Electronic reminders increase hepatitis C screening and cure rates in baby boomers

By Liz Meszaros, MDLinx
Published September 27, 2018

Key Takeaways

Electronic medical record (EMR) reminders may be a valuable addition to screening protocols to successfully identify baby boomers with hepatitis C infection, and facilitate not only their referral to specialists, but successful treatment and cure as well, according to a recent study published in the Journal of Viral Hepatitis.

According to data from the 2003-2010 National Health and Nutrition Examination Survey, a full 75% of those infected with hepatitis C in the United States were baby boomers, born between the 1945-1965. Consequently, the US Preventive Services Task Force and the Centers for Disease Control and Prevention (CDC) recommend one-time hepatitis C screening in this population to increase chances for early treatment and decrease the spread of hepatitis C.

Researchers undertook this prospective study to assess whether EMR reminders can be used by clinicians as a screening tool for hepatitis C in baby boomers, as well as to determine whether post-intervention with an EMR reminder would increase the number of patients screened, and subsequently referred and cured of hepatitis C.

They included 30,443 patients born 1945-1965 who had been seen twice in outpatient clinics in central Texas, excluding those with a previous diagnosis of chronic hepatitis C. Researchers compared screening and cure rates in these patients both before and after the implementation of an EMR reminder for screening.

They found that between February 2014 and February 2015, 1.87% of baby boomers had been screened, compared with 14.14% during the 12 months following EMR intervention in February 2015.

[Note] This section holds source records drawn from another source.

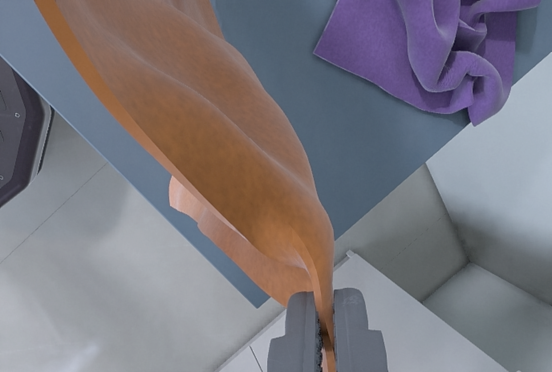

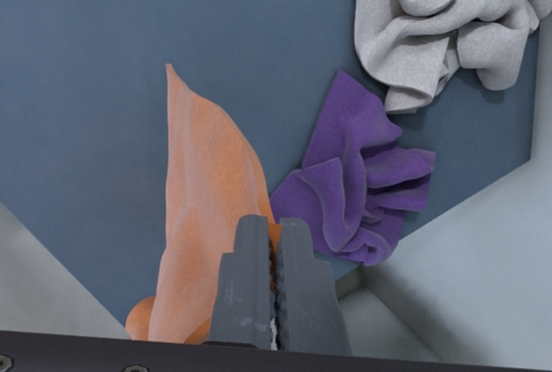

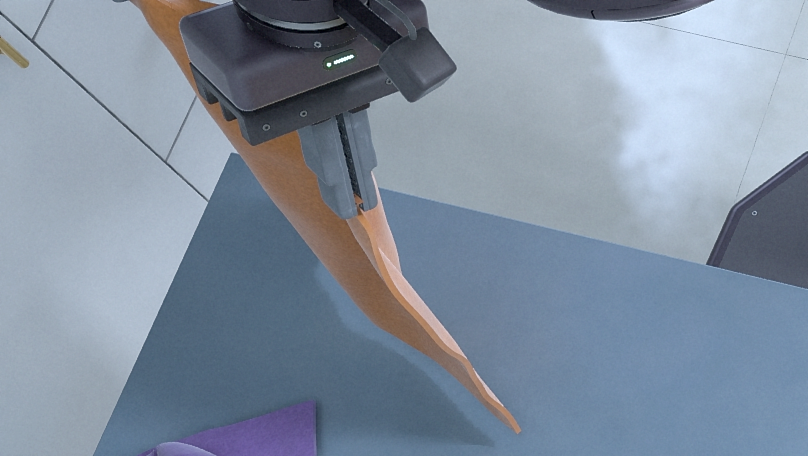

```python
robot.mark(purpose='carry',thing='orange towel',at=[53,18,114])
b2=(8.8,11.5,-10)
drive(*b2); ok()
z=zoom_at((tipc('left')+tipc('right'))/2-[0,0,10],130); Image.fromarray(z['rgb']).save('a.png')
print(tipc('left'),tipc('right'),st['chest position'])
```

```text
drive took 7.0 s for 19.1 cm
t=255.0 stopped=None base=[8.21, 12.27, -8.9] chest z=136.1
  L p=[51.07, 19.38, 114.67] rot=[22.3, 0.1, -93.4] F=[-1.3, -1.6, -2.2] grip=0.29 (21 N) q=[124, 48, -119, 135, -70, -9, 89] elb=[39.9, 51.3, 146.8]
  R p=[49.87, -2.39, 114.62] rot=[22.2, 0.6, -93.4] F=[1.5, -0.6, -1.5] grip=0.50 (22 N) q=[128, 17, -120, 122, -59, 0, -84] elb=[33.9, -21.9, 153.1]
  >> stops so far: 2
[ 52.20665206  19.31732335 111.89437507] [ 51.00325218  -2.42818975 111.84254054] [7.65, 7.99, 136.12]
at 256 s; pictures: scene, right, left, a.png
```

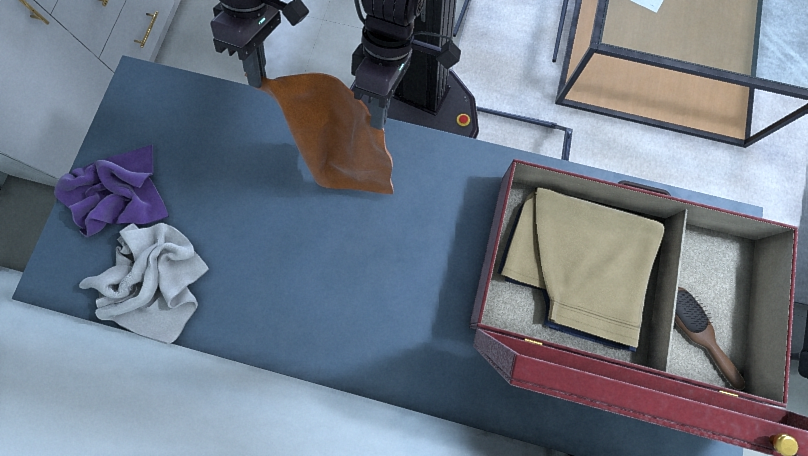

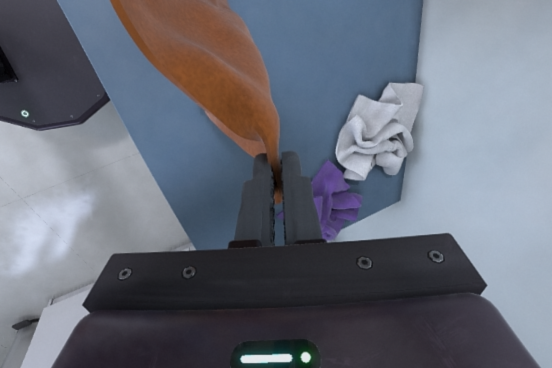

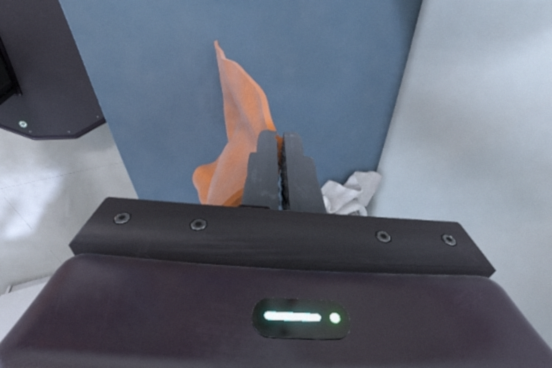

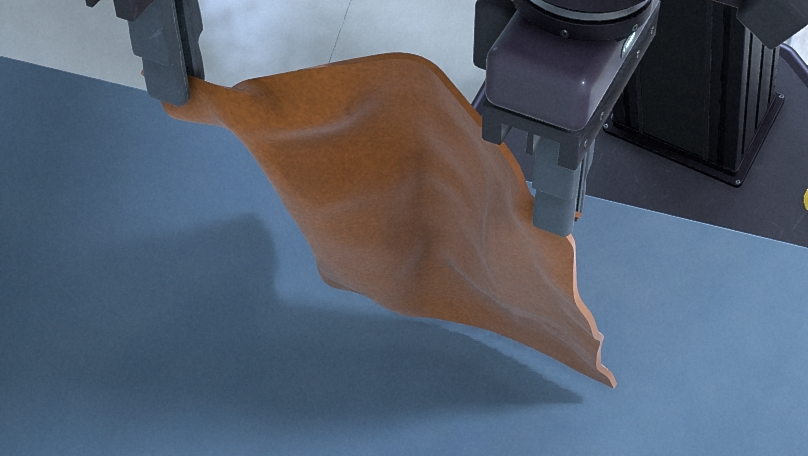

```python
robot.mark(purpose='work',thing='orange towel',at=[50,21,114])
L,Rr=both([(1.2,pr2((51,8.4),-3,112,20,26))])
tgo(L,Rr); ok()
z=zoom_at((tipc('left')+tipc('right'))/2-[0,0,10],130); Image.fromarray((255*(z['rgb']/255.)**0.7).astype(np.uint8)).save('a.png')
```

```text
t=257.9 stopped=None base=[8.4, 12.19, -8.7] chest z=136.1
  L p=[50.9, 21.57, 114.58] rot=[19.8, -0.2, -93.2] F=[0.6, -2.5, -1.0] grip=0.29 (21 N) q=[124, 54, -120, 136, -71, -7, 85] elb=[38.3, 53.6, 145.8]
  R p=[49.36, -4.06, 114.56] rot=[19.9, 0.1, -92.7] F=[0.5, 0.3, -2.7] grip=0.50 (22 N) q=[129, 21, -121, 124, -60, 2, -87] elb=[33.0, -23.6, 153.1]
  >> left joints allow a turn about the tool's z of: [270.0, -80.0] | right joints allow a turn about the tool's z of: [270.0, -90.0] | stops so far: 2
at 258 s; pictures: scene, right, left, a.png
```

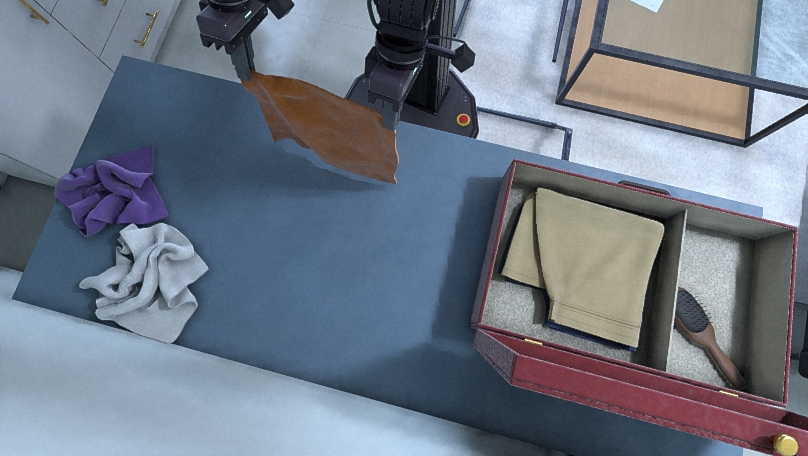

Before the intervention, two patients with a positive anti-hepatitis C virus (HCV) test were positive for HCV-RNA according to polymerase chain reaction. Although both patients were referred to an infectious disease clinic, only one attended and was cured, which researchers defined as a sustained virologic response (an undetectable HCV-RNA level) at 12 weeks after completion of treatment.

After the intervention, 32 patients among those who screened positive for anti-HCV were HCV-RNA positive, and all were referred to infectious disease or gastroenterology specialists for treatment. Nineteen patients were treated and 16 were cured.

Their results were favorable: In the year before this EMR intervention was implemented, 2,644 baby boomers were screened for hepatitis C and only 1 was cured. After implementation of the EMR reminder, an additional 27,370 were screened and 17 were cured.

Careful consideration of physician workflow is merited before the implementation of any additional EMR reminders, the authors cautioned. But the goal should the creation of an easy workflow that results in measurable results and positive patient outcomes.

“The current design embedded the hepatitis C labs into both the Best Practice Advisory and the Health Maintenance tab, giving providers easy access to order hepatitis C testing and limiting EMR fatigue while meeting Medicare rules,  [CDC] requirements for screening, and ultimately increasing referrals to specialists for treatment for hepatitis C,” wrote senior author Dawn Sears, MD, Gastroenterology, Scott & White Medical Center-Temple, Temple, TX, and fellow researchers. 

The outcomes of their particular intervention met these goals.

“By identifying asymptomatic patients with hepatitis C by EMR in Baylor Scott & White’s health-care–wide system, physicians increased the number of patients who were cured from hepatitis C infection. A unified use of EMR reminders to screen baby boomers will reduce overall morbidity and deaths related to hepatitis C,” they concluded.